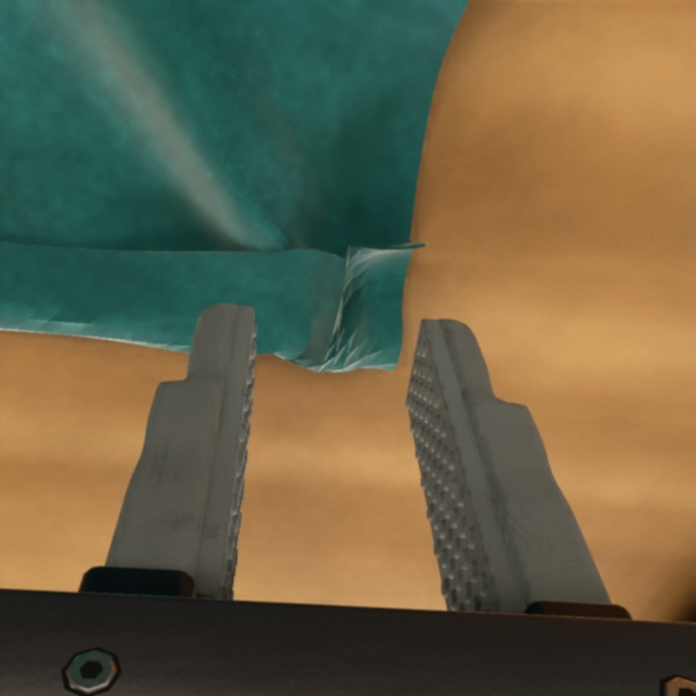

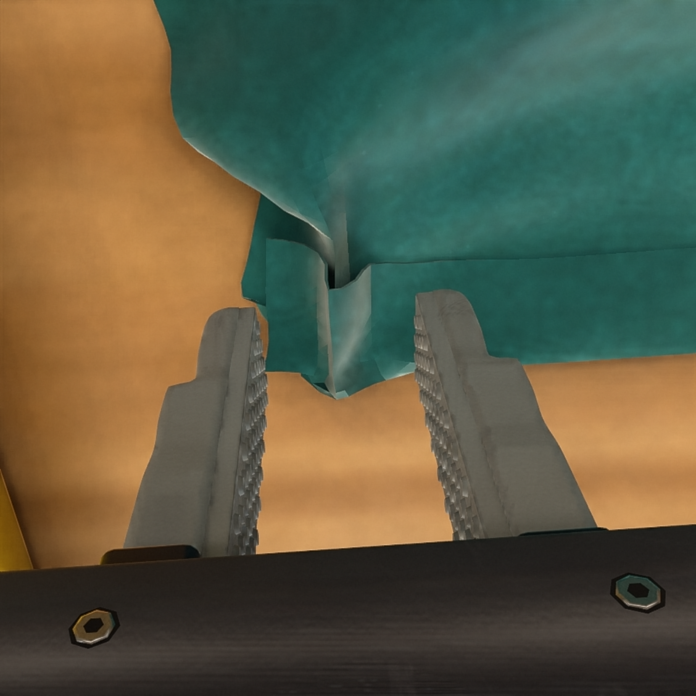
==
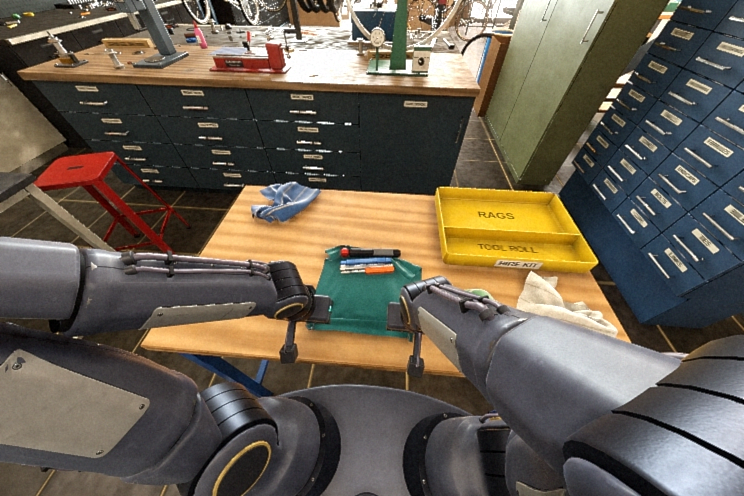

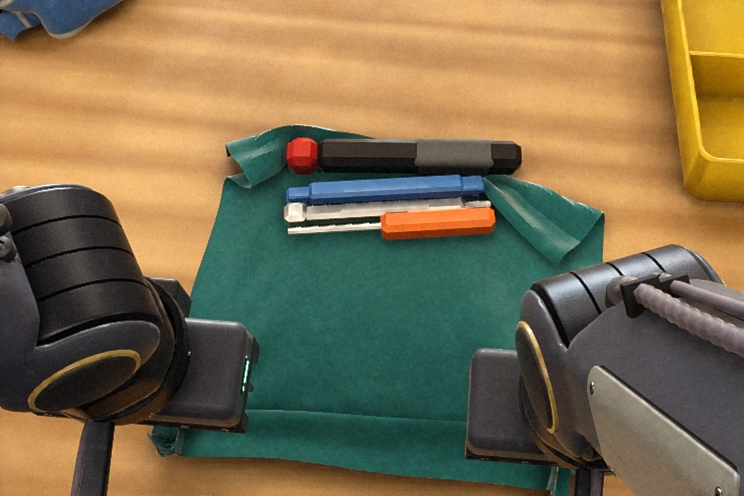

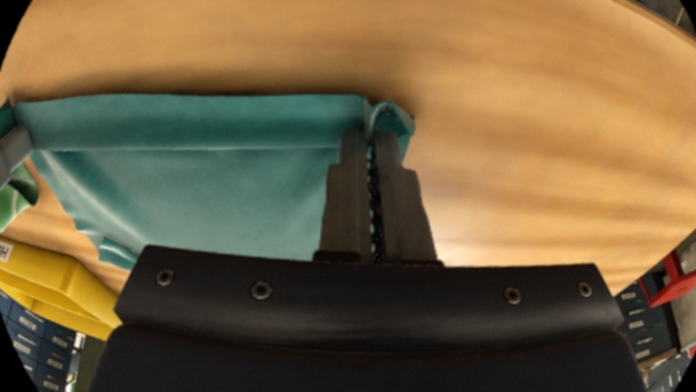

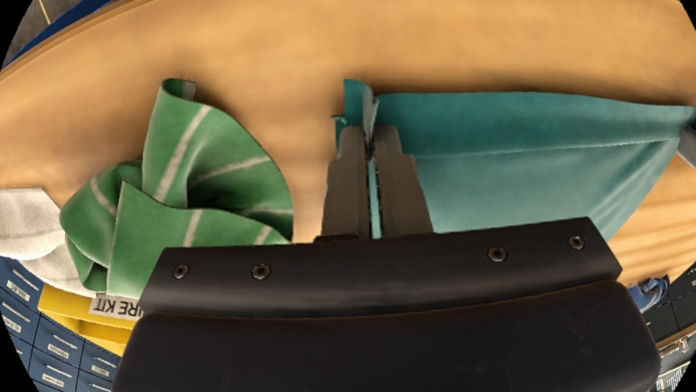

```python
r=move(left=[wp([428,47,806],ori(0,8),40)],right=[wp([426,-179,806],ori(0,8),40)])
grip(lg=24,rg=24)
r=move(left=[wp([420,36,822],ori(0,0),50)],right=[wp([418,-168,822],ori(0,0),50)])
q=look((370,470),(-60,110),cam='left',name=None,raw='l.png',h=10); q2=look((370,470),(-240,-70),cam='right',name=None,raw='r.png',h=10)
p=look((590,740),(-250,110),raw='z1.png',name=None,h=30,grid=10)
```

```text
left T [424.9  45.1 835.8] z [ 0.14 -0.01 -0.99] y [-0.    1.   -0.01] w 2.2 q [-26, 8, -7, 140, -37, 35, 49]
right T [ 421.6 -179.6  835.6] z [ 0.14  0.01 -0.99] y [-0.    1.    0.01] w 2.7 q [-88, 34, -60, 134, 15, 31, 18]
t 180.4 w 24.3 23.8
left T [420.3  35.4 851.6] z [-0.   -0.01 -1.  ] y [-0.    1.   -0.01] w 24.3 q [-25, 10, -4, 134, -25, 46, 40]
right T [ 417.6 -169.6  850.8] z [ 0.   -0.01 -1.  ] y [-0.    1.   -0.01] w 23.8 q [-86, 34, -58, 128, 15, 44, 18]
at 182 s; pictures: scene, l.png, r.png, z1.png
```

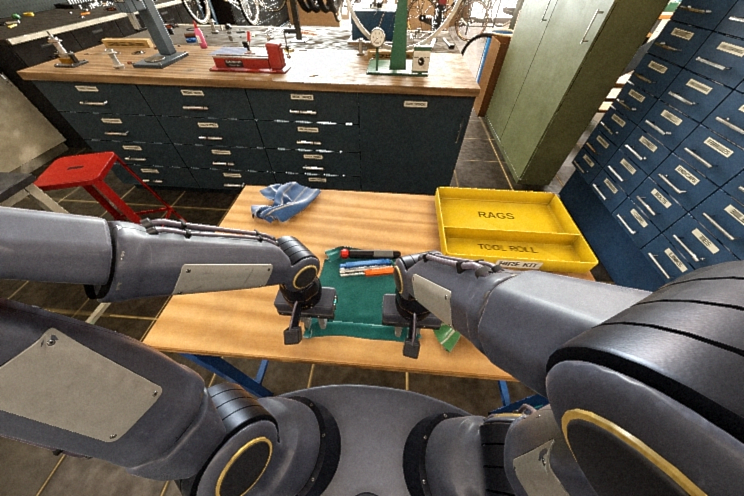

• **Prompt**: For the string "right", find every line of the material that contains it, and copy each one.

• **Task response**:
r=move(left=[wp([428,47,806],ori(0,8),40)],right=[wp([426,-179,806],ori(0,8),40)])
r=move(left=[wp([420,36,822],ori(0,0),50)],right=[wp([418,-168,822],ori(0,0),50)])
q=look((370,470),(-60,110),cam='left',name=None,raw='l.png',h=10); q2=look((370,470),(-240,-70),cam='right',name=None,raw='r.png',h=10)
right T [ 421.6 -179.6  835.6] z [ 0.14  0.01 -0.99] y [-0.    1.    0.01] w 2.7 q [-88, 34, -60, 134, 15, 31, 18]
right T [ 417.6 -169.6  850.8] z [ 0.   -0.01 -1.  ] y [-0.    1.   -0.01] w 23.8 q [-86, 34, -58, 128, 15, 44, 18]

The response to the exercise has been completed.